A entrada parece ser a primeira vez que o termo “advert tech” aparece em uma solicitação de informações, solicitação de contrato ou justificativa de contrato postada pelo ICE no Registro Federal, de acordo com pesquisas da WIRED. O pedido sublinha como as ferramentas originalmente desenvolvidas para publicidade digital e outros fins comerciais são cada vez mais consideradas para utilização pelo governo para aplicação da lei e vigilância.

O ICE e o Departamento de Segurança Interna não responderam imediatamente aos pedidos de comentários da WIRED.

A ICE já usou o termo “large knowledge” em uma justificativa de contrato para a Palantir fornecer “operações ilimitadas e suporte de manutenção do sistema FALCON” e licenças ilimitadas para “Palantir Gotham”. Gotham é a ferramenta investigativa pronta para uso da Palantir para aplicação da lei. A empresa fornece uma versão personalizada do Gotham para o ICE, conhecida como sistema “Investigative Case Administration”. FALCON é uma ferramenta dentro do sistema Palantir customizado que Usos do ICE para “armazenar, pesquisar, analisar e visualizar volumes de informações existentes” sobre investigações atuais e anteriores.
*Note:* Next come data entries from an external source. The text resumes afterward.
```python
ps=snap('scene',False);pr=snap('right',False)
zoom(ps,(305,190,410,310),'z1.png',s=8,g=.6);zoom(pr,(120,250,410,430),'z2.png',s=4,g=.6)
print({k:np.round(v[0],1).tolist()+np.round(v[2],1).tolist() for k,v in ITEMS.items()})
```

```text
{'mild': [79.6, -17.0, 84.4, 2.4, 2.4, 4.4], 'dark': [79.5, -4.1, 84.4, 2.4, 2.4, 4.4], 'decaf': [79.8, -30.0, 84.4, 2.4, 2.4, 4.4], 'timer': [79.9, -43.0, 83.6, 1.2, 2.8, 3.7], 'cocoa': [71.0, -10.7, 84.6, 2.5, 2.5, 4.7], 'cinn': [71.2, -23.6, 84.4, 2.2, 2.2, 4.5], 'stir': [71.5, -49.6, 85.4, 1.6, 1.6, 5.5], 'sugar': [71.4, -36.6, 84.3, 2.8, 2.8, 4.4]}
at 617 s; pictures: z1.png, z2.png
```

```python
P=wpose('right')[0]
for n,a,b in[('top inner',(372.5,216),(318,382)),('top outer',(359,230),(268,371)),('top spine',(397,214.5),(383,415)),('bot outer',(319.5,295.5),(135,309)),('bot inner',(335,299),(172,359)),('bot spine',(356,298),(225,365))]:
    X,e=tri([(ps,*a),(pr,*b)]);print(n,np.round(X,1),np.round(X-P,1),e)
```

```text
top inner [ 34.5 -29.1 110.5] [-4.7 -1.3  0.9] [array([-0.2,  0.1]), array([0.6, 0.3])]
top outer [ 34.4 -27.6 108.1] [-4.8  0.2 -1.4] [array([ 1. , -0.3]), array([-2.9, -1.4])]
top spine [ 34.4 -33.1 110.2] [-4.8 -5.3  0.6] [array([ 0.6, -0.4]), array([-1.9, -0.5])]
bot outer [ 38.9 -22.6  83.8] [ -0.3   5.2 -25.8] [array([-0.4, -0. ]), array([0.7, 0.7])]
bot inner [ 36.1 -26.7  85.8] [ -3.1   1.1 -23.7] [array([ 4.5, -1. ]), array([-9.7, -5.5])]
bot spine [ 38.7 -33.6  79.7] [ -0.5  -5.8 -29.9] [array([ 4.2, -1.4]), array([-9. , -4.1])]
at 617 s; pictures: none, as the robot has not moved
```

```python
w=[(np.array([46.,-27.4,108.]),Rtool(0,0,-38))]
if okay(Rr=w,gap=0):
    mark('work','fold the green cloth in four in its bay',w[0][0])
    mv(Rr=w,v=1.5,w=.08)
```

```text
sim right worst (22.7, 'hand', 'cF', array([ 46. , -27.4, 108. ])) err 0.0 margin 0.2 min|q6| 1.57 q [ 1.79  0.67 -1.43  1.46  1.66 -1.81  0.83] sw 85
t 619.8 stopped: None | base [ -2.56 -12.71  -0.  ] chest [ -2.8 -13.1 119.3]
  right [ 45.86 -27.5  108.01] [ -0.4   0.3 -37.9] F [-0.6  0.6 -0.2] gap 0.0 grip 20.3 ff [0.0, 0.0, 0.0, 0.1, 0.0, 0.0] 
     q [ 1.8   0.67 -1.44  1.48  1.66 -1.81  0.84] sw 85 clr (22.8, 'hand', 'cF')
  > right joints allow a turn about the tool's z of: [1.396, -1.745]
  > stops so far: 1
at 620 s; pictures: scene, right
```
A ICE também adquiriu anteriormente produtos que fornecem dados de localização móvel, que às vezes estão entre as informações fornecidas por empresas que compram e vendem informações coletadas para publicidade on-line. Os dados de tecnologia de anúncios podem incluir detalhes sobre o dispositivo e os aplicativos que uma pessoa está usando, onde estão localizados e sua atividade de navegação, entre outras informações.
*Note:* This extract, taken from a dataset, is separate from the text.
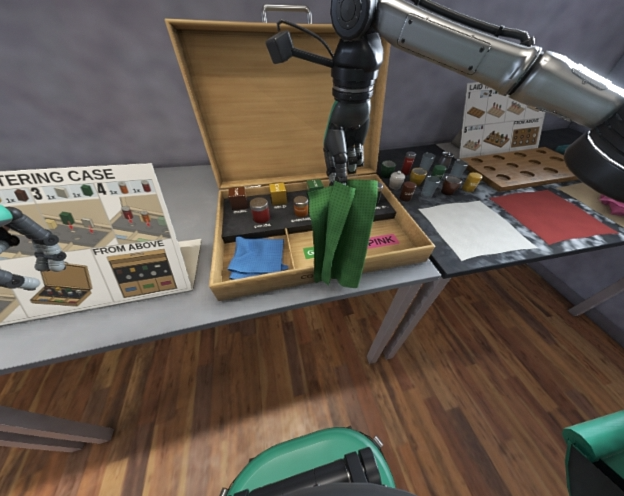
O GELO tem comprado dados de localização comercial obtidos do Webloc, ferramenta comercializada pela empresa Penlink. O Webloc permite que um usuário colete informações sobre os telefones celulares usados ​​em uma área específica durante um determinado período de tempo. Os usuários têm a capacidade de filtrar os dispositivos exibidos de acordo com critérios como se sua localização foi coletada through “GPS, WiFi ou endereço IP” ou por seus “identificadores de publicidade Apple e Android”, de acordo com reportagem da 404 Media,

Nos últimos anos, o ICE também comprado licenças para usar a Venntel, uma corretora de dados e subsidiária da empresa Gravy Analytics que coleta e vende dados de localização do consumidor. Em uma entrada no Registro Federal fechando um contrato com a Venntel no ano passado, o ICE informou que sua divisão de Operações de Execução e Remoção havia usado o software program da empresa “para acessar/obter informações para identificar com precisão dispositivos digitais”.
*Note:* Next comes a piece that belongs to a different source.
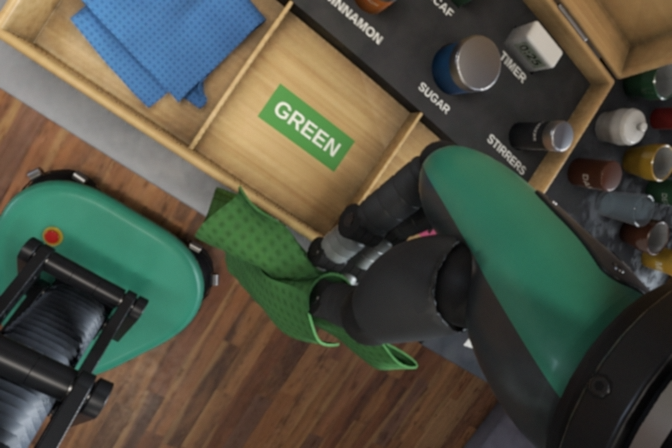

A Comissão Federal de Comércio alegou em 2024 que a Venntel vendeu dados confidenciais de localização do consumidor sem obter o devido consentimento das pessoas para fins comerciais e governamentais. Posteriormente, a FTC proibiu a Gravy Analytics e a Venntel “de vender, divulgar ou usar dados de localização confidenciais, exceto em circunstâncias limitadas que envolvam segurança nacional ou aplicação da lei”. (Gravy Analytics não admitiu nem negou nenhuma das alegações feitas pela FTC.)